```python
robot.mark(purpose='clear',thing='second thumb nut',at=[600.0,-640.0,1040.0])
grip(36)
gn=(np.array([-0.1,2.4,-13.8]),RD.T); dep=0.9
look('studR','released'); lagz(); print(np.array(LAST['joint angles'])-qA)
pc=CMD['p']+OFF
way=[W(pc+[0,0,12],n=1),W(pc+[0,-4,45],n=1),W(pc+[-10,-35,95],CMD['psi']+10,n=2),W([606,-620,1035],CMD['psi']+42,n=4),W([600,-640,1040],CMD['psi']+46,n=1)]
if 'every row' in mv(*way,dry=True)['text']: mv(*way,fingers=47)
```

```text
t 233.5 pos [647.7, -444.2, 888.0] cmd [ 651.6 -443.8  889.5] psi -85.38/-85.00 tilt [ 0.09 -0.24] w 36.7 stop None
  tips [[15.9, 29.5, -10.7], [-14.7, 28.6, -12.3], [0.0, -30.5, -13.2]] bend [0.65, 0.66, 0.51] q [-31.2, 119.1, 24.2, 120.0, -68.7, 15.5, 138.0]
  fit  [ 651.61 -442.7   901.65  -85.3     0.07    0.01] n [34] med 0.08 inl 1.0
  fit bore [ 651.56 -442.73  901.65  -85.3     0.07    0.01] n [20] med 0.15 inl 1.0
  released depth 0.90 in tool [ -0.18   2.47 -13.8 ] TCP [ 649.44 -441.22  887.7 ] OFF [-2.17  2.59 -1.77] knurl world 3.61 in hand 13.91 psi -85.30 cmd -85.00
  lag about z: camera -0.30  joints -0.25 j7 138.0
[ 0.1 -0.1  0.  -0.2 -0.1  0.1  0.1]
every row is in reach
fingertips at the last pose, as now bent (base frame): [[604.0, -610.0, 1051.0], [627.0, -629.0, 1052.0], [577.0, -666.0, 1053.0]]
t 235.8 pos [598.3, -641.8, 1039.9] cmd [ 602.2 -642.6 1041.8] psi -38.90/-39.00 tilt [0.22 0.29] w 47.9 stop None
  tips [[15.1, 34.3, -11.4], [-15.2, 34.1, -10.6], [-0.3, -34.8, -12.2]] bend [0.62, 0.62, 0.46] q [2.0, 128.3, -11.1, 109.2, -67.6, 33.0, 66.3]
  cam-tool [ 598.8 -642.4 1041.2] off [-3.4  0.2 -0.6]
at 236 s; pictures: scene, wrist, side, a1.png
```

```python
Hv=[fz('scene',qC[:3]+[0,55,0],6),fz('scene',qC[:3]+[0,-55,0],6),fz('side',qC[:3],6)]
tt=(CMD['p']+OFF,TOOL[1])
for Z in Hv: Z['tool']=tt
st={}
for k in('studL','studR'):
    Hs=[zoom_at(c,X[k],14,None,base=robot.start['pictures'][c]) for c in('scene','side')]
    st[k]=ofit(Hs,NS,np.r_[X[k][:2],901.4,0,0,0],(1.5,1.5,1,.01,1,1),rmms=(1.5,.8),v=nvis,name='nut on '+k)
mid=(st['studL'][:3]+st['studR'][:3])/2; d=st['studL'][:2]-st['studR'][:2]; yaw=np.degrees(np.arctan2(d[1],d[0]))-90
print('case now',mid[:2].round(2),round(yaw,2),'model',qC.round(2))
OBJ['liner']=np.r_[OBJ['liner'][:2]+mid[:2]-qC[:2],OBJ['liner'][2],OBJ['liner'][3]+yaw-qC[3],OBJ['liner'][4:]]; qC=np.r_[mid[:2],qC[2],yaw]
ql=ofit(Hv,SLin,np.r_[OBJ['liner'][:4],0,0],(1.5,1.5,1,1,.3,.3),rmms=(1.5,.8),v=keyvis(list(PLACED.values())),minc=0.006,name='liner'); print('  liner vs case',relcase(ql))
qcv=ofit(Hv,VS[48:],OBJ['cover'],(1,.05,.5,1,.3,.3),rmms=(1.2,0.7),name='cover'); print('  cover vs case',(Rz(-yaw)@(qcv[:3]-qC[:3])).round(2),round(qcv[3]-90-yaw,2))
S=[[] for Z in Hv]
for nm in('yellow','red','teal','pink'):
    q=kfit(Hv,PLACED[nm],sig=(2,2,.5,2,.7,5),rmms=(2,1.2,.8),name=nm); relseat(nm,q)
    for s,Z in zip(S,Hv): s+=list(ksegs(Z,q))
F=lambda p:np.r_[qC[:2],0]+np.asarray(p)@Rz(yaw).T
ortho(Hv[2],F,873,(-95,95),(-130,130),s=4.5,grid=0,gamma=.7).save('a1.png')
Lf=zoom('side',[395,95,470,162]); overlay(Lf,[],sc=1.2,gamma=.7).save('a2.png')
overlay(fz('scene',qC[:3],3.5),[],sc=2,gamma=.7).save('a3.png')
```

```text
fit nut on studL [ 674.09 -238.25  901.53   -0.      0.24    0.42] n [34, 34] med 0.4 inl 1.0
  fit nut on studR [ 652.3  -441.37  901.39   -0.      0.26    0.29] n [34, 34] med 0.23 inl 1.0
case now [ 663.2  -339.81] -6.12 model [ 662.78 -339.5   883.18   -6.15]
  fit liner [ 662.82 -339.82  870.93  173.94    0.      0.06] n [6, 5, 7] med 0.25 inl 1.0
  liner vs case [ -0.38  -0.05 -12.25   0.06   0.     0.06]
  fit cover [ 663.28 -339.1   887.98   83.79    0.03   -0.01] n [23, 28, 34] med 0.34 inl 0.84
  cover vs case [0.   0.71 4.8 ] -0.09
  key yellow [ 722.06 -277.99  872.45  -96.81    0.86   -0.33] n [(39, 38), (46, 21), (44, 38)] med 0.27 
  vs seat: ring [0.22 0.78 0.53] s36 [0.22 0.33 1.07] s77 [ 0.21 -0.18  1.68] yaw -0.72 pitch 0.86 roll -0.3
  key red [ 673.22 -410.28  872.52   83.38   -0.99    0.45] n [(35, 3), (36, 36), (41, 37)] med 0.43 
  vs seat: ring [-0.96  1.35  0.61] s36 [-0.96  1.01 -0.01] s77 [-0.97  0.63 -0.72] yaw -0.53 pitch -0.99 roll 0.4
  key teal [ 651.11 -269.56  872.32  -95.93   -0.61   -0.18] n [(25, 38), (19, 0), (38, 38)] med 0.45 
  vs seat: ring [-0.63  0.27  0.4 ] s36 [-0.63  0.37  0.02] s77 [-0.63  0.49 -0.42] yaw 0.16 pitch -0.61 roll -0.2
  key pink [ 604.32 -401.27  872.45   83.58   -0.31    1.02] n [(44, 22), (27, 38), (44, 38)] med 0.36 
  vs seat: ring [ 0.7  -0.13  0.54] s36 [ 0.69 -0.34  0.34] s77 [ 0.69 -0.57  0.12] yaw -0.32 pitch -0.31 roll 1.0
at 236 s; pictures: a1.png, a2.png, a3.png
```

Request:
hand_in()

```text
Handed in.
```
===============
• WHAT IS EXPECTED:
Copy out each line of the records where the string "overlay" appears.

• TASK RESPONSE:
Lf=zoom('side',[395,95,470,162]); overlay(Lf,[],sc=1.2,gamma=.7).save('a2.png')
overlay(fz('scene',qC[:3],3.5),[],sc=2,gamma=.7).save('a3.png')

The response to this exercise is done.